A tasty, homemade loaf of bread can be yours with just a few simple steps. You’ll start with basic ingredients like flour, yeast and water, and then mix them together in the right order with just the right consistency to create your own sourdough bread in your very own home. Follow these steps to knead sourdough and enjoy your fresh bread every day of the week when you knead sourdough.
Ingredients, Equipment and Hydration
– 1/4 cup of sourdough starter
– 4 cups of flour
– 1 teaspoon salt
– 2 tablespoons oil or butter (optional)
– 3/4 cup water, or more as needed
Preparing for the Rise
For an overnight rise, combine the ingredients in a bowl and let them sit at room temperature for about 30 minutes before putting the dough in a greased bowl. Cover with a clean tea towel and set aside. For an immediate rise, mix all of the ingredients together in a large bowl and allow it to rise for about 2 hours or until doubled in size.
Allowing the dough to rise
Once the dough has risen, it should be punched down and kneaded again. This second rising will give the bread its final shape. After this, the dough will be turned out of the bowl onto a lightly floured surface and shaped into a ball or loaf.
Shaping, Resting and Proofing
Kneading the dough is an essential step in the process of making sourdough bread. It aerates the dough, develops gluten and enhances flavor. It’s important that you don’t over-knead your dough because it will develop too much gluten and make your bread tough. After kneading for about 10 minutes, put your dough into a bowl or plastic bag and allow it to rest for at least 1 hour or up to 2 hours.

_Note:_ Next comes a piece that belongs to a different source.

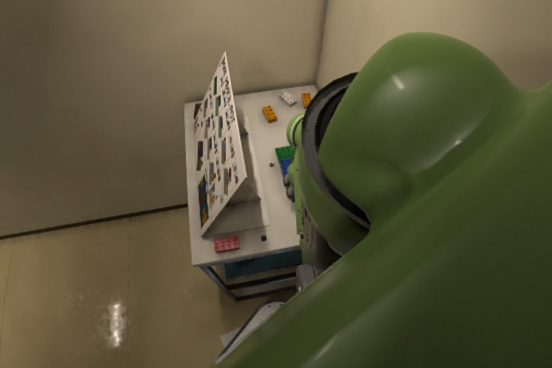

Sourdough bread is a type of bread that uses yeast and a Lactobacillus culture (either homemade or store-bought) as leavening agents. This process creates a sour flavor profile in the bread. To make your own sourdough starter, you’ll need one cup of flour and one cup of water, plus something acidic like lemon juice or yogurt. Mix together in an airtight container and leave out at room temperature for 24 hours.
Storage, Flavors and Nutrition
The more you use your sourdough starter when you knead sourdough, the stronger it will get. If you are done using your sourdough starter, store it in an airtight container in the fridge. When you’re ready to use it again, take out some of the starter and let it sit on the counter at room temperature for a few hours before baking with it. To keep your sourdough healthy, always remember these three steps: feed it, store it and neglect it.